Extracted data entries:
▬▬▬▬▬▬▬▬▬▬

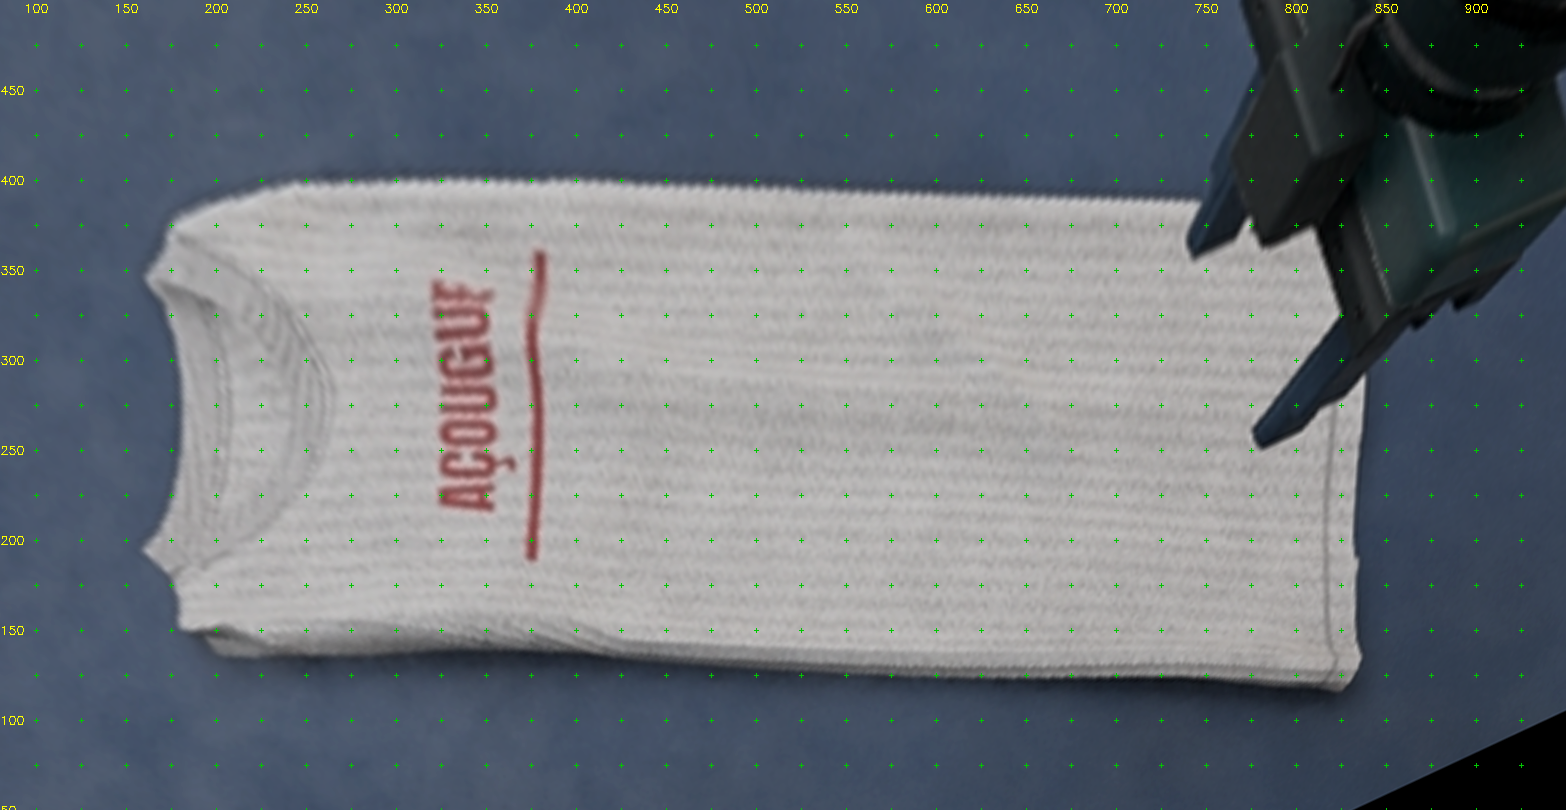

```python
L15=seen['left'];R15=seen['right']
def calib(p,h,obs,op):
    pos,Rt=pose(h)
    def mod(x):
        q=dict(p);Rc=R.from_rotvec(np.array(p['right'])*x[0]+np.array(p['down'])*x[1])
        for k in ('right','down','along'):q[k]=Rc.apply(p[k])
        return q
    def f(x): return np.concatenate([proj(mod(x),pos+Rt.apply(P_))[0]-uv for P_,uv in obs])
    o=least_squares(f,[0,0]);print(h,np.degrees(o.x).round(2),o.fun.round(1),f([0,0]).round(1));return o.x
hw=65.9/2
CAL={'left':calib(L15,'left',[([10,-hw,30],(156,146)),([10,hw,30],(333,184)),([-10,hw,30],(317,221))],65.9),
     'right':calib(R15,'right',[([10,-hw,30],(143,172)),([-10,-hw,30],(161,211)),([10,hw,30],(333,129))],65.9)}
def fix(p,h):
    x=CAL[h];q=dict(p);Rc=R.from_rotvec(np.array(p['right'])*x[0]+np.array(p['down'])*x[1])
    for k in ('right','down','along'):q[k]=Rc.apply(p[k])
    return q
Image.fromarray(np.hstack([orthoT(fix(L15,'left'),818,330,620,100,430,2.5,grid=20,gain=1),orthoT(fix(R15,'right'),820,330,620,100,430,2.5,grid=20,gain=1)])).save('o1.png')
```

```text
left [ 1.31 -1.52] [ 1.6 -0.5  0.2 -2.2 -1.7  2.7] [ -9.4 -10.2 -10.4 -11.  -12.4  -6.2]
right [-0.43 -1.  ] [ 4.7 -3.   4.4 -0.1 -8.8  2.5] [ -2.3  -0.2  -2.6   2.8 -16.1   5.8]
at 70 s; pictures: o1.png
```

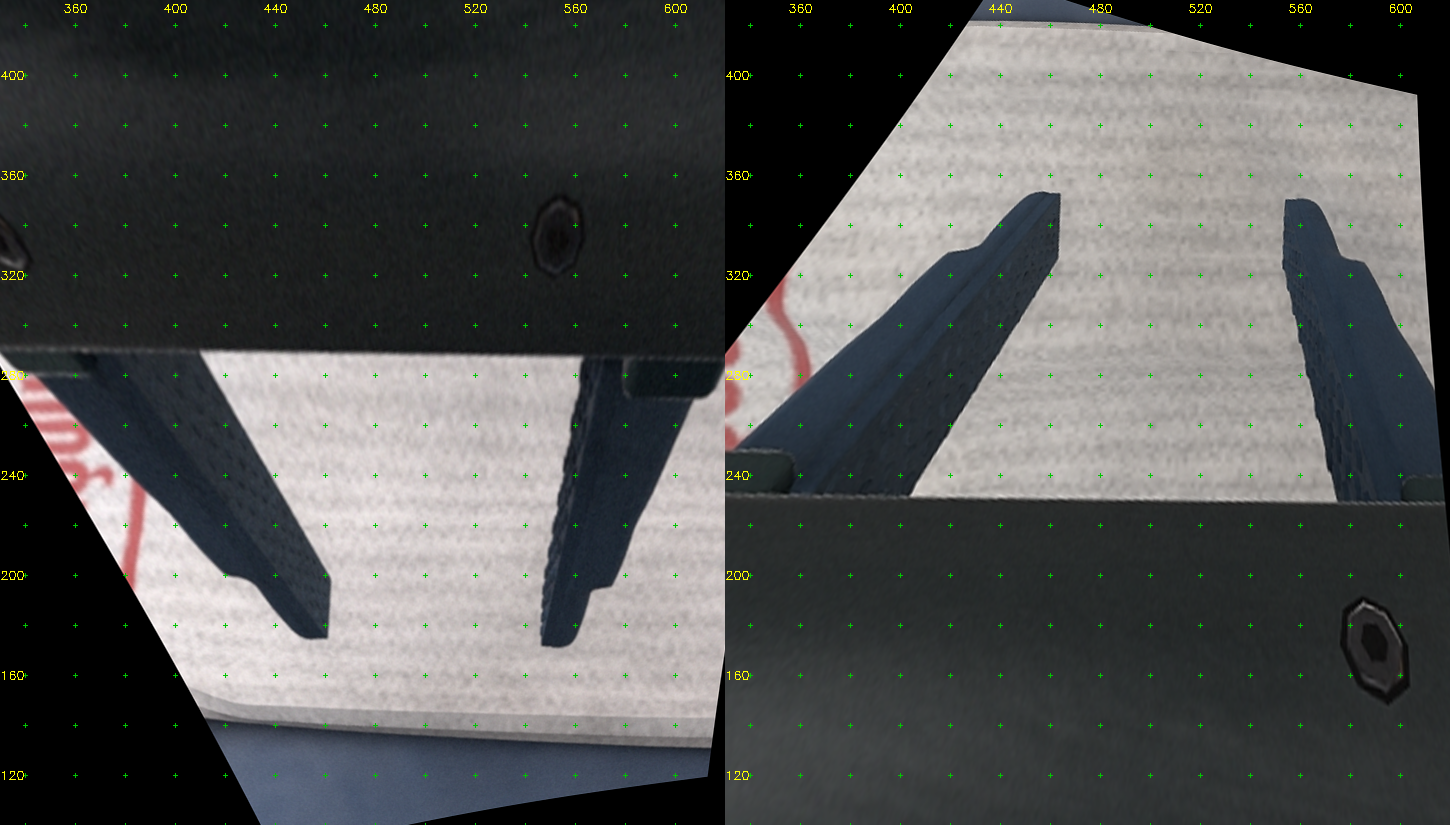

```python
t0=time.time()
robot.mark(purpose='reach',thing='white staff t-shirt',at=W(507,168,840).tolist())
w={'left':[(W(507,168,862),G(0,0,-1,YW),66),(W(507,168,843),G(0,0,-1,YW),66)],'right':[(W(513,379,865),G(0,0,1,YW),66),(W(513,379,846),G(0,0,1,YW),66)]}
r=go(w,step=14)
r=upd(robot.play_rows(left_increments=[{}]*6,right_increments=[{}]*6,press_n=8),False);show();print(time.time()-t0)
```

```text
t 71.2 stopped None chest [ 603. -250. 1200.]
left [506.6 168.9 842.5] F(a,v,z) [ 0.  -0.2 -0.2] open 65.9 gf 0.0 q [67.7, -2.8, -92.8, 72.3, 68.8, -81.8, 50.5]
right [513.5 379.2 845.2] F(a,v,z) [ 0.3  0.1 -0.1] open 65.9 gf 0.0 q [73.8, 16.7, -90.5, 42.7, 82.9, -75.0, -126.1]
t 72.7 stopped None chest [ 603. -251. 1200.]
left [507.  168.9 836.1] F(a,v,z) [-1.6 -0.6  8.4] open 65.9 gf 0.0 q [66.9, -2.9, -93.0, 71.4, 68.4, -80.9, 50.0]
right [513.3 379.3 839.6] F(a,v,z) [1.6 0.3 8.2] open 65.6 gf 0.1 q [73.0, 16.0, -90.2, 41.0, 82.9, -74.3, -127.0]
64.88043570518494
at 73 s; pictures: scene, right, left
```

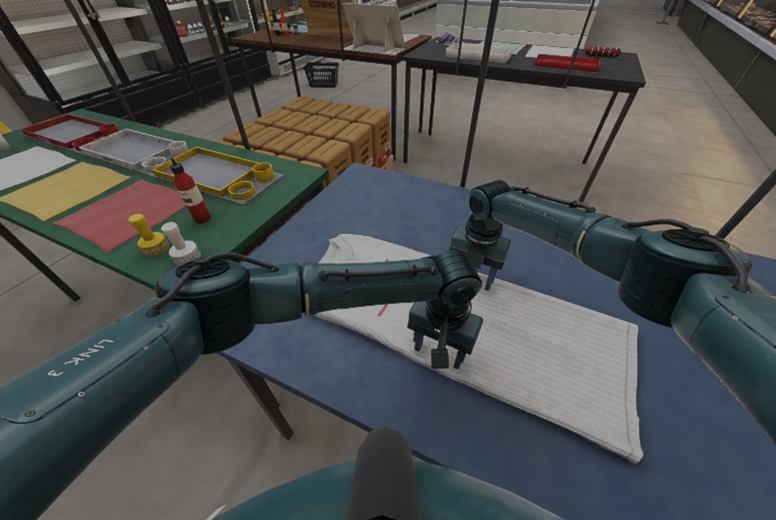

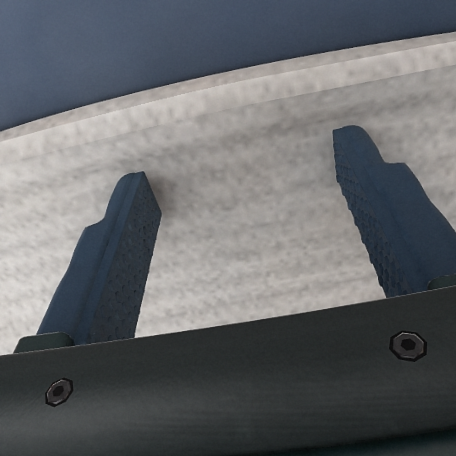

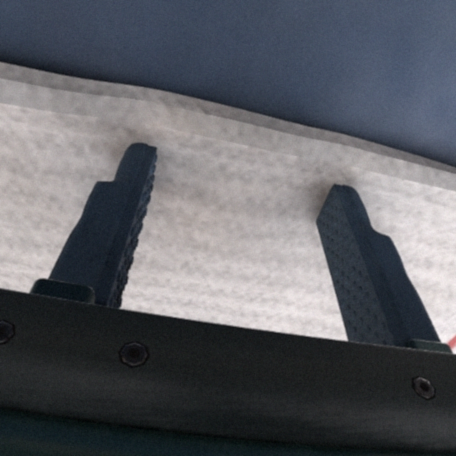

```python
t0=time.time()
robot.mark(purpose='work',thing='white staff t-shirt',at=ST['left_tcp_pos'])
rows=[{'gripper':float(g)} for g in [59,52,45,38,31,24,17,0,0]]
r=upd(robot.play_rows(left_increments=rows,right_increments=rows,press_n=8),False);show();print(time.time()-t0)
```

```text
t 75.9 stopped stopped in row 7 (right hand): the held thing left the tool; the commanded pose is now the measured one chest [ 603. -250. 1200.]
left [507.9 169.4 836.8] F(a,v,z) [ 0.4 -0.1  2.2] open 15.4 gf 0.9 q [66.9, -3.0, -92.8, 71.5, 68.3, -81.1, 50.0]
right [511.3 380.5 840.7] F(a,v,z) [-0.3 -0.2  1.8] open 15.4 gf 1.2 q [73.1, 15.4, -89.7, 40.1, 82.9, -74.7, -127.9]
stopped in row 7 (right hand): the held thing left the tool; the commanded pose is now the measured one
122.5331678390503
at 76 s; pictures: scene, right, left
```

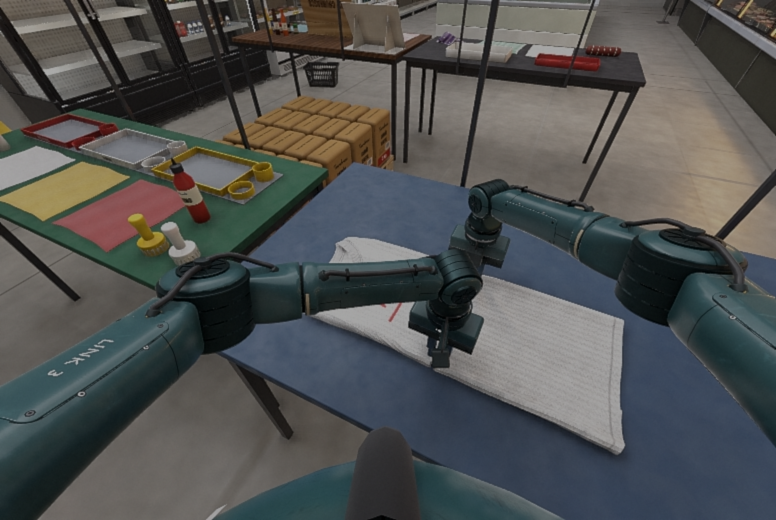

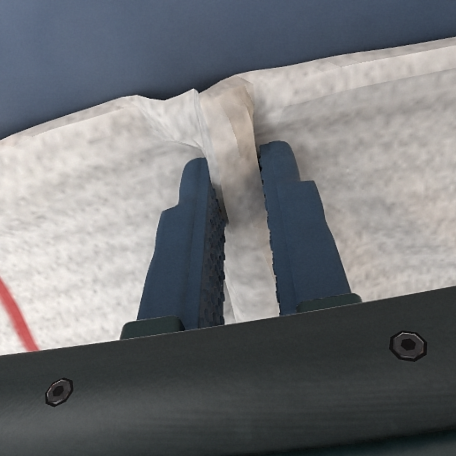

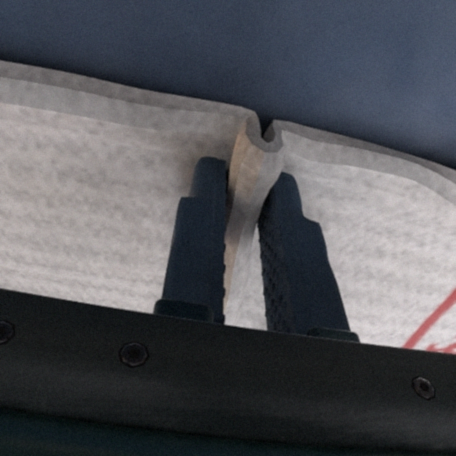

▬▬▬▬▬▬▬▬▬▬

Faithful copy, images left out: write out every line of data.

```python
L15=seen['left'];R15=seen['right']
def calib(p,h,obs,op):
    pos,Rt=pose(h)
    def mod(x):
        q=dict(p);Rc=R.from_rotvec(np.array(p['right'])*x[0]+np.array(p['down'])*x[1])
        for k in ('right','down','along'):q[k]=Rc.apply(p[k])
        return q
    def f(x): return np.concatenate([proj(mod(x),pos+Rt.apply(P_))[0]-uv for P_,uv in obs])
    o=least_squares(f,[0,0]);print(h,np.degrees(o.x).round(2),o.fun.round(1),f([0,0]).round(1));return o.x
hw=65.9/2
CAL={'left':calib(L15,'left',[([10,-hw,30],(156,146)),([10,hw,30],(333,184)),([-10,hw,30],(317,221))],65.9),
     'right':calib(R15,'right',[([10,-hw,30],(143,172)),([-10,-hw,30],(161,211)),([10,hw,30],(333,129))],65.9)}
def fix(p,h):
    x=CAL[h];q=dict(p);Rc=R.from_rotvec(np.array(p['right'])*x[0]+np.array(p['down'])*x[1])
    for k in ('right','down','along'):q[k]=Rc.apply(p[k])
    return q
Image.fromarray(np.hstack([orthoT(fix(L15,'left'),818,330,620,100,430,2.5,grid=20,gain=1),orthoT(fix(R15,'right'),820,330,620,100,430,2.5,grid=20,gain=1)])).save('o1.png')
```

```text
left [ 1.31 -1.52] [ 1.6 -0.5  0.2 -2.2 -1.7  2.7] [ -9.4 -10.2 -10.4 -11.  -12.4  -6.2]
right [-0.43 -1.  ] [ 4.7 -3.   4.4 -0.1 -8.8  2.5] [ -2.3  -0.2  -2.6   2.8 -16.1   5.8]
at 70 s; pictures: o1.png
```


```python
t0=time.time()
robot.mark(purpose='reach',thing='white staff t-shirt',at=W(507,168,840).tolist())
w={'left':[(W(507,168,862),G(0,0,-1,YW),66),(W(507,168,843),G(0,0,-1,YW),66)],'right':[(W(513,379,865),G(0,0,1,YW),66),(W(513,379,846),G(0,0,1,YW),66)]}
r=go(w,step=14)
r=upd(robot.play_rows(left_increments=[{}]*6,right_increments=[{}]*6,press_n=8),False);show();print(time.time()-t0)
```

```text
t 71.2 stopped None chest [ 603. -250. 1200.]
left [506.6 168.9 842.5] F(a,v,z) [ 0.  -0.2 -0.2] open 65.9 gf 0.0 q [67.7, -2.8, -92.8, 72.3, 68.8, -81.8, 50.5]
right [513.5 379.2 845.2] F(a,v,z) [ 0.3  0.1 -0.1] open 65.9 gf 0.0 q [73.8, 16.7, -90.5, 42.7, 82.9, -75.0, -126.1]
t 72.7 stopped None chest [ 603. -251. 1200.]
left [507.  168.9 836.1] F(a,v,z) [-1.6 -0.6  8.4] open 65.9 gf 0.0 q [66.9, -2.9, -93.0, 71.4, 68.4, -80.9, 50.0]
right [513.3 379.3 839.6] F(a,v,z) [1.6 0.3 8.2] open 65.6 gf 0.1 q [73.0, 16.0, -90.2, 41.0, 82.9, -74.3, -127.0]
64.88043570518494
at 73 s; pictures: scene, right, left
```




```python
t0=time.time()
robot.mark(purpose='work',thing='white staff t-shirt',at=ST['left_tcp_pos'])
rows=[{'gripper':float(g)} for g in [59,52,45,38,31,24,17,0,0]]
r=upd(robot.play_rows(left_increments=rows,right_increments=rows,press_n=8),False);show();print(time.time()-t0)
```

```text
t 75.9 stopped stopped in row 7 (right hand): the held thing left the tool; the commanded pose is now the measured one chest [ 603. -250. 1200.]
left [507.9 169.4 836.8] F(a,v,z) [ 0.4 -0.1  2.2] open 15.4 gf 0.9 q [66.9, -3.0, -92.8, 71.5, 68.3, -81.1, 50.0]
right [511.3 380.5 840.7] F(a,v,z) [-0.3 -0.2  1.8] open 15.4 gf 1.2 q [73.1, 15.4, -89.7, 40.1, 82.9, -74.7, -127.9]
stopped in row 7 (right hand): the held thing left the tool; the commanded pose is now the measured one
122.5331678390503
at 76 s; pictures: scene, right, left
```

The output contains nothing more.